La situazione in Italia

Le novità dagli Stati Uniti sono però anche altre e riguardano le donne più anziane. Dopo i 70 anni e dopo dieci anni di risultati nella norma si può decidere di interrompere completamente la pratica del Pap test. I consigli americani, però, sono solo in parte adattabili alla situazione italiana. “Purtroppo ancora oggi in donne molto giovani provenienti da una realtà diversa da quella del Nord Italia, dove forse vi è una maggiore sensibilizzazione al problema dello screening e del Pap test, arriviamo a una diagnosi di tumore del collo dell’utero tardi, quando non c’è più la possibilità di eseguire una terapia conservativa. Mi è accaduto ben tre o quattro volte solo in quest’ultimo periodo”.

Qual è il consiglio migliore per effettuare il pap test ?
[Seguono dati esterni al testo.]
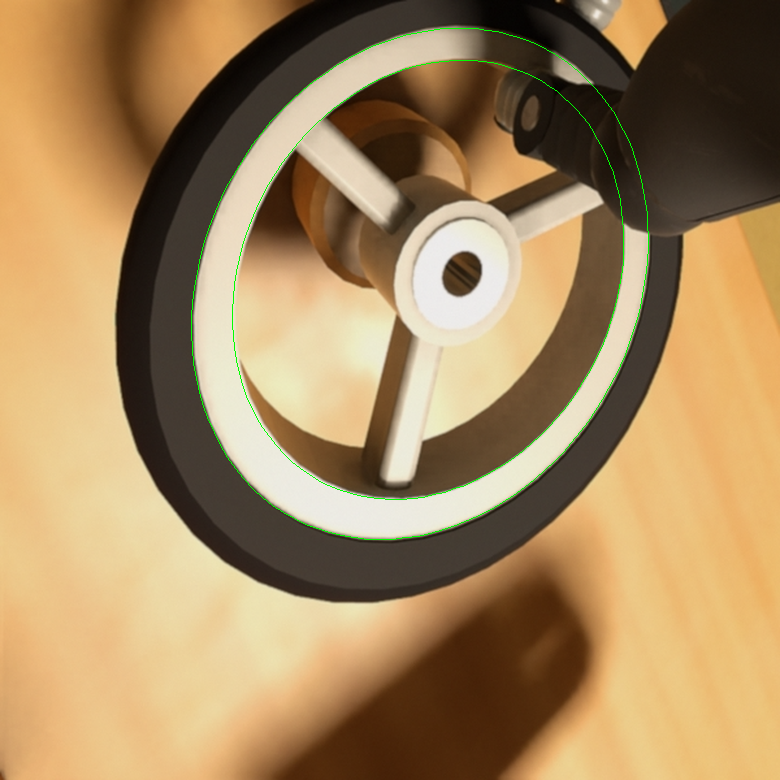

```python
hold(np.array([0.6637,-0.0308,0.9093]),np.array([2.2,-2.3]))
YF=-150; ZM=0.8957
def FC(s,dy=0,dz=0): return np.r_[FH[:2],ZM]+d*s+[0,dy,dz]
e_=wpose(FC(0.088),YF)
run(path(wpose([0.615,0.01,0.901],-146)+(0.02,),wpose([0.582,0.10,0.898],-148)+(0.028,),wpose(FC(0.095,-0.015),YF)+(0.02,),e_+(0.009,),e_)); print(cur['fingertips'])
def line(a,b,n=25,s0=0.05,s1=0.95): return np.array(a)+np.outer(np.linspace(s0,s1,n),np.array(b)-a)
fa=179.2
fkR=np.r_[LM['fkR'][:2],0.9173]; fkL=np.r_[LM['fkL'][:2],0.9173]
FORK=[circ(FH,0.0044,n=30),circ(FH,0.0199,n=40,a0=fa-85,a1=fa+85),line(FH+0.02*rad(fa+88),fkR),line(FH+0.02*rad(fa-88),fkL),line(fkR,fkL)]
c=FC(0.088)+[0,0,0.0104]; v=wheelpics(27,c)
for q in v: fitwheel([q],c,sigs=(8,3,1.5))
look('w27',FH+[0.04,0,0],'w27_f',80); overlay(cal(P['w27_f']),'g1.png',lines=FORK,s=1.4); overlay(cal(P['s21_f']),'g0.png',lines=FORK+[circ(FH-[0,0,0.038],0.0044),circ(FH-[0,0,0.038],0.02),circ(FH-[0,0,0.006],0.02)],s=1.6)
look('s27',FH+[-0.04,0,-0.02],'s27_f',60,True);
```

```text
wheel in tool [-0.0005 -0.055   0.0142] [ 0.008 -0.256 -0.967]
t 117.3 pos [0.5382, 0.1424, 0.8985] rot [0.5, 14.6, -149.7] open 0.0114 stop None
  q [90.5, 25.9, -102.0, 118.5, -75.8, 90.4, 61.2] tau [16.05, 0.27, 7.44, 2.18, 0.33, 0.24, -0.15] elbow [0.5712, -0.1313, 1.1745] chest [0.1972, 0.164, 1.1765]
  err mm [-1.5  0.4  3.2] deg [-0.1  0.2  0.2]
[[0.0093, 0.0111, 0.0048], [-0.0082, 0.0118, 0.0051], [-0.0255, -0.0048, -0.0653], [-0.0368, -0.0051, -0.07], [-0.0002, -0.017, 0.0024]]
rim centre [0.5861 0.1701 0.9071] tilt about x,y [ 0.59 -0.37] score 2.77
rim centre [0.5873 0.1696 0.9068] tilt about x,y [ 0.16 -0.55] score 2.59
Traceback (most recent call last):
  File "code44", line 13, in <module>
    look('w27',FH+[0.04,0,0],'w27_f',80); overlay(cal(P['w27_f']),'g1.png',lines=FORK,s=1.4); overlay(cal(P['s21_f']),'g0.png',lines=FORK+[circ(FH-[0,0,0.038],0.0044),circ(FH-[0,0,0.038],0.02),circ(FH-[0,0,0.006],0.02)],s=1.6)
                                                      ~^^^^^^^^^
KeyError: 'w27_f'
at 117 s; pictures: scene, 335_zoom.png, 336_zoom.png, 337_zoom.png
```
“Il messaggio che noi ginecologi diamo alle pazienti è di eseguire la visita ginecologica e il Pap test poco tempo dopo i primi rapporti sessuali, di ripeterlo dopo un anno e poi, a seconda di quanto si vede dalla visita ginecologica, ogni 2 anni. Quest’ultimo punto è particolarmente importante: consente, infatti, insieme al Pap test, di ampliare gli accertamenti facendo una colposcopia o una biopsia della cervice uterina se i risultati segnalano una sospetta lesione pre-tumorale (che sul referto viene segnalata come CIN). Lo stesso si può dire nel caso di pazienti con infezioni virali (in particolare da HPV, il virus del papilloma che è la causa principale dei tumori del collo dell’utero). L’intervento terapeutico, in questi stadi precocissimi, consente di evitare l’evoluzione, pur lenta, in lesioni ben più gravi”.

L’importanza della visita

“La realtà è che il primo Pap test raramente viene eseguito secondo le linee guida, ma spesso viene sollecitato dal ginecologo stesso quando la giovane paziente si sottopone a una visita per problemi di infezione o perché richiede una contraccezione. Anche quest’ultimo bisogno non garantisce che la giovane donna si rechi dal ginecologo. Troppo spesso la pillola viene prescritta senza alcun controllo o si assume addirittura quella dell’amica senza chiedere al medico. Nel caso delle donne più anziane, la tendenza italiana è di invitare le pazienti a una maggiore prudenza. Se le pazienti sopra i 70 anni non presentano problematiche particolari e si sono sottoposte ai periodici controlli ginecologici si può fare il Pap test ogni 2-3 anni, ma a mio avviso è meglio non sospenderlo del tutto”.